子どものころの記憶がほとんどない--「歌うサイボーグ」だったさくらまや、 無職 からの再出発
かつて史上最年少演歌歌手として注目されたさくらまやも、現在大学4年生。自力で学費を払い、この夏、庭つき一軒家を購入したが、一転“無職”に……。「歌うサイボーグだった」と自らを振り返る、かつての「演歌少女」のターニングポイントは、まさに今。ピンチは果たして、チャンスに変わるのか…?(取材・文:山野井春絵/撮影:殿村誠士/Yahoo!ニュース 特集編集部)
無職になった演歌歌手
小学生の演歌歌手として一躍名を馳せ、TV・舞台で子役としても活躍したさくらまや。あどけない瞳に、小柄な体。そこから発せられるパンチのある歌声が、印象深かった。デビュー当時10歳だったさくらも、現在22歳。大学4年生になり、卒業論文を執筆中だ。 高校に進学してからは「学業に専念したい」と芸能活動をペースダウンしていたが、祭りなど地方営業のオファーは多く、毎夏ミュージカルにも出演するなど、仕事と学業の両立を器用にこなしていた。つまり、小学生の頃から、きちんと稼ぎ続けていた。大学の学費も、すべて自己捻出している。今年に入って、郊外に広々とした庭つきの一戸建ても購入。挫折知らずの人生だった。 そう、2020年の夏までは。

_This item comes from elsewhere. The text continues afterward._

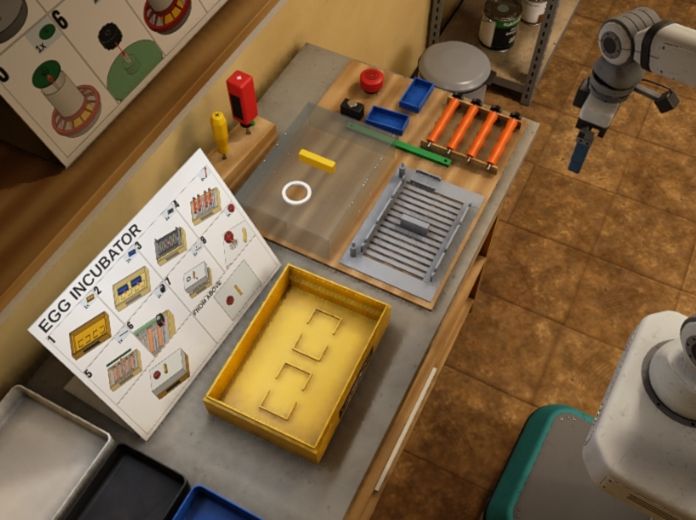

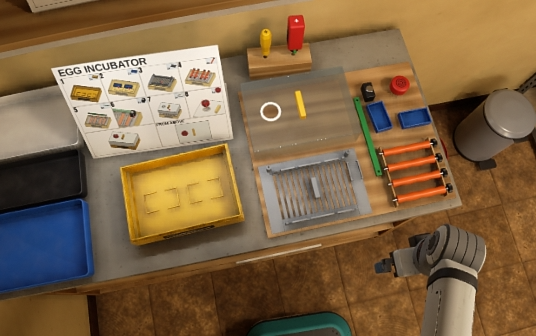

今年7月 家を買った だけど8月 無職に 22歳で建てた演歌御殿 ローン地獄 まだ2回しか払ってない 月末怖い 悔しくて一人(サンドバックを殴る蹴る) 気づけば朝(拳から血が出てる) 払っていけるのは自分自身だけ それだけさ 大人を信じて今は無職 だから本音言うよ 演歌なんて歌いたくない アニソン歌いたい 「おばあちゃんのため紅白出たい」 そんなもん全部嘘 本当はお祭りの営業だけやってたい 個人事務所よ 立ち上がれ お仕事ちょうだい これは、さくらがバラエティ番組で熱唱し、話題を呼んだ『紅蓮華』の替え歌『不安げ』の歌詞だ。昨年末には同番組で続編『不安げII』を披露し、「人生最大の恥晒した すると仕事きたよ!」と歌い上げ、再び茶の間を沸かせた。 あの健気な小学生演歌歌手だった彼女に、いったい何が起こったのか。 さくらが両親と暮らす、茨城県取手市の“演歌御殿”を訪ねた。